Хорошо бы ее додумать.

Завтра.

…обозреватель газеты «Гардиан» пишет, что список смертных грехов сократился, учитывая самоустранение из этого списка жадности. «Жадность, — пишет он, — оправдана и переименована в стимул к работе (incentive). Вспомним девиз Гордона Гекко, антигероя фильма «Уолл Стрит»: «Жадность — это хорошо!». Зрители приветствовали этот девиз восторженными возгласами. Согласно такой философии, грешниками являются те, кто жалуется на жадность генералов большого бизнеса. Ведь недовольные обуреваемы другим грехом — завистью…»

— Пей чай, убожество!

— С бубликом?

— Я тебе когда-нибудь лгала? Хоть раз в жизни?

…профессор Кембриджского университета Саймон Блэкберн подверг сомнению правомерность нахождения в «черном списке» похоти. Сладострастие, считает профессор, нельзя осуждать, так как «восторженное желание сексуальной активности и сексуального наслаждения ради него самого — вовсе не грех, а жизнеутверждающая добродетель». Да, время от времени похоть может выходить из-под контроля. Поэтому «лишь то сладострастие добродетельно, которое взаимно и контролируемо». Свое мнение Профессор выразил в рамках проекта, осуществляемого издательством Оксфордского университета «Oxford University Press», цель которого — позиционирование семи смертных грехов в современной жизни…

Размачиваю бублик в чае.

А то его еще грызть…

…Ватикан обновил список «семи смертных грехов», приведя его в соответствие с требованиями современности. Новые смертные грехи были перечислены архиепископом Джанфранко Джиротти в ходе проходившего в Риме семинара для священников. Выступая перед участниками семинара, Римский Папа Бенедикт XVI выразил свою обеспокоенность тем, что люди «перестали понимать суть греха». На вечные страдания в аду теперь обречены наркоторговцы, бизнесмены, обладающие «богатством неприличных размеров», а также ученые, манипулирующие с генами человека.
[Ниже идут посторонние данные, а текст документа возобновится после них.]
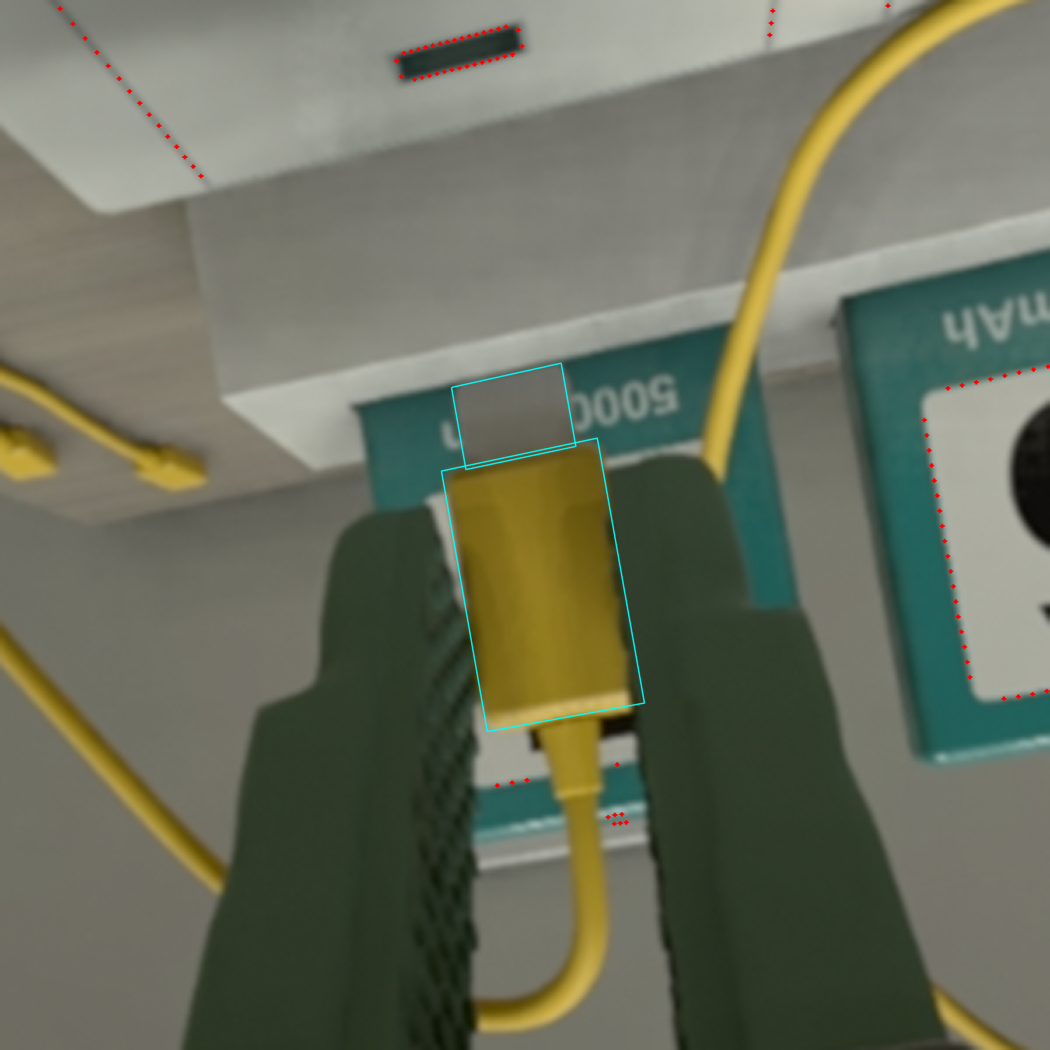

В интервью ватиканской газете «L'Osservatore Romano» архиепископ Джиротти заявил, что самыми опасными областями — с точки зрения смертного греха — являются биоэтические науки и экология. Также архиепископ зачислил в «величайшие грехи нашей эпохи» аборты и педофилию.
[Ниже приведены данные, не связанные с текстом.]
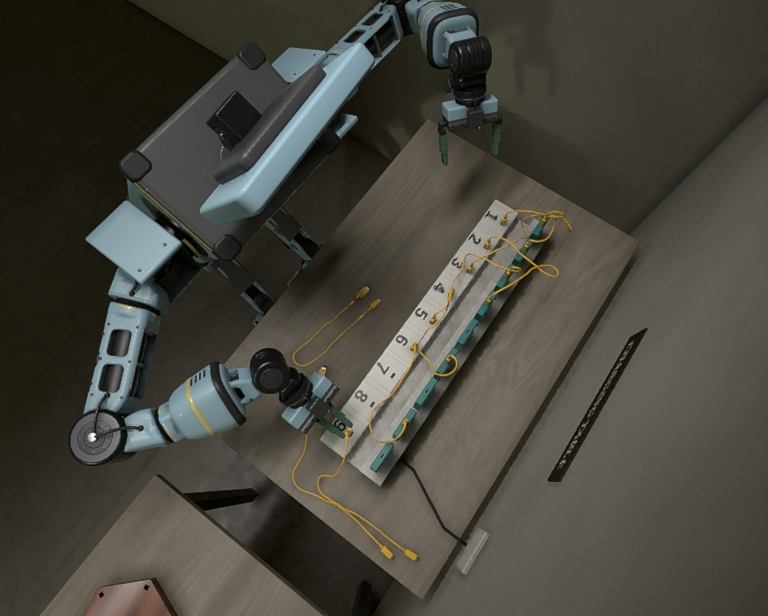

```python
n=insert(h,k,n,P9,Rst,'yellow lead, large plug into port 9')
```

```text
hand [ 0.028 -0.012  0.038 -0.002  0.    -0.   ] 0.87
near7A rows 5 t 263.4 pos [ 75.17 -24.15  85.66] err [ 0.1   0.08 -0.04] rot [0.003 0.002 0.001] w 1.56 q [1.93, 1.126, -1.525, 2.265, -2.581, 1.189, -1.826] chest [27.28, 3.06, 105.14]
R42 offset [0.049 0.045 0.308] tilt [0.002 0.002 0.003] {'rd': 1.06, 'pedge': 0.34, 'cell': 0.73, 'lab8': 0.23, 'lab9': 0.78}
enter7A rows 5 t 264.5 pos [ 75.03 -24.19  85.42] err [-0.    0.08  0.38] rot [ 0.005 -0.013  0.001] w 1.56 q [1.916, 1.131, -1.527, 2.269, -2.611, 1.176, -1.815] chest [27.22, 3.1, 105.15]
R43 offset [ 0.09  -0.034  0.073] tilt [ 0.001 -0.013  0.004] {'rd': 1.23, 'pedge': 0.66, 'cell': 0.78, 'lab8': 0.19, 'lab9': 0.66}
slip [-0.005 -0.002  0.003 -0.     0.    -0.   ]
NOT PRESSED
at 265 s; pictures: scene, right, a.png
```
Бывший преподаватель моральной теологии в папском университете, иезуит Джеральд О'Коллинс, приветствовал изменение списка «смертных грехов». «Мне кажется, что современные священники не вполне отдают себе отчет в том, что касается зла в нынешнем мире, — говорит О'Коллинс. — Они должны лучше представлять социальную составляющую греха и зла, а не думать о грехе лишь на уровне конкретного человека…»

Воскресенье. Алчность

Хоронили Шурку Литвина.

Я знал, что он долго болел. Даже знал чем. Все собирался зайти, навестить — и медлил, откладывал. Словно боялся заразиться. Вот, навестил.

На 13-м городском кладбище.

Густая компания провожающих топталась у ямы. Рыдала Шуркина мать. Ее успокаивали две дочери. Отца, строительного воротилы, не было — свалился с микроинфарктом. Пьяненький кузен хотел произнести речь. Очень хотел. Его урезонивали шепотом. Шурка лежал в гробу спокойный, деловитый. Казалось, он собрался на работу и только ждал, пока все уйдут поминать.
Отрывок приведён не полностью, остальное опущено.